Anything's possible but introducing mutable value types would be wildly disruptive and a very bad idea. I can understand why it's an apparently simple and appealing idea, but adding a new, entirely different kind of object semantics and bifurcating the type graph into reference and value semantics is not going to make the language better. What it would accomplish is making it impossible to write generic code safely since the same code would do very different things depending on unknown semantics. There's an extensive discussion with examples here. The point of #11902 is to recover benefits of mutable value types without wrecking things.

I'm not sure if this is even worth mentioning; but in C/C++ 'struct' also implies something about the layout of the data. On the other hand, it is frequently worthwhile to re-arrange struct members to get better memory layout. If you're considering a breaking change to the syntax, might it be worthwhile to have a mechanism to somehow differentiate between 'structs' (ordered -> C interop) and 'immutable's (could potentially be ordered in any way).

I'm fairly new to Julia, so I'm sorry if I missed something obvious.

I personally have no real preference wrt names; however, I'm surprised that nobody seemed to have suggested "concrete", given that there already exists "abstract".
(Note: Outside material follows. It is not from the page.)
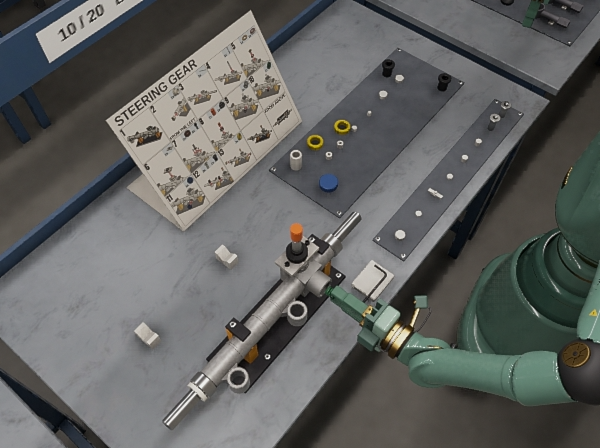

To add yet another suggestion, the following seems best to me:

  • Use struct instead of immutable.

  • Use struct! instead of type. When speaking English, this should be referred to as a "mutable struct".
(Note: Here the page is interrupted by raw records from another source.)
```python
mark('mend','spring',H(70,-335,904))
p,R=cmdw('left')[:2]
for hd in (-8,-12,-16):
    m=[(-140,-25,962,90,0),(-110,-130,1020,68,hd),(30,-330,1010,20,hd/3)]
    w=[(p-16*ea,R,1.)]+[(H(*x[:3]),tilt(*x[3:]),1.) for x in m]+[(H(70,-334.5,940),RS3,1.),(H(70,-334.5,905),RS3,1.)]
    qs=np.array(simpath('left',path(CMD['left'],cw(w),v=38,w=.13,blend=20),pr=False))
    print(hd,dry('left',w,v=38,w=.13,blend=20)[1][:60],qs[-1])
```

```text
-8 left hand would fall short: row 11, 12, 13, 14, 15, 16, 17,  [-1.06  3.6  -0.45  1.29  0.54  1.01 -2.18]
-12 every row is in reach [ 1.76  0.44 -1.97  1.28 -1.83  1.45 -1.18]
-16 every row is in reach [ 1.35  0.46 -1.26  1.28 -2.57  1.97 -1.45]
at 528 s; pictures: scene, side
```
    • (Perhaps) allow having some of the fields inside a struct! to be marked as const.

Some justification and thoughts:

1) Unless I missed something obvious, you never want to use a function with a ! to manipulate a value of an immutable type. If that is wrong (e.g. if there is an important case where the immutable type refers to a mutable one, and the function with a ! changes it), this suggestion may not be a good one.

2) I think that immutable types should generally be preferred over mutable ones, since they are subject to more optimizations and have a more predictable behavior for the programmer.

3) For this to work, it is probably a prerequisite to implement the optimizations to make immutable types at least as efficient as mutable types in almost all cases. In particular, the compiler should be smart about passing large immutable types by reference.

UPDATE: I used to have record instead of struct, but record! is too much like a verb. Some other options that come to mind: newtype, typedef (which will confuse C programmers for 10 seconds), composite, or concrete as somebody above suggested.

Is it likely something will happen in this space before v0.6 feature freeze?

Probably not, given that no decision has been made (at least publicly) and we're just ~10 days away from the freeze.

I haven't followed this carefully, but one comment is that if/when this does change, I'd like to request that we first have really good reporting of the offending file/line number in place. Or at least the module; in 0.5 it's still sometimes difficult even to figure out which package has a @deprecated_binding.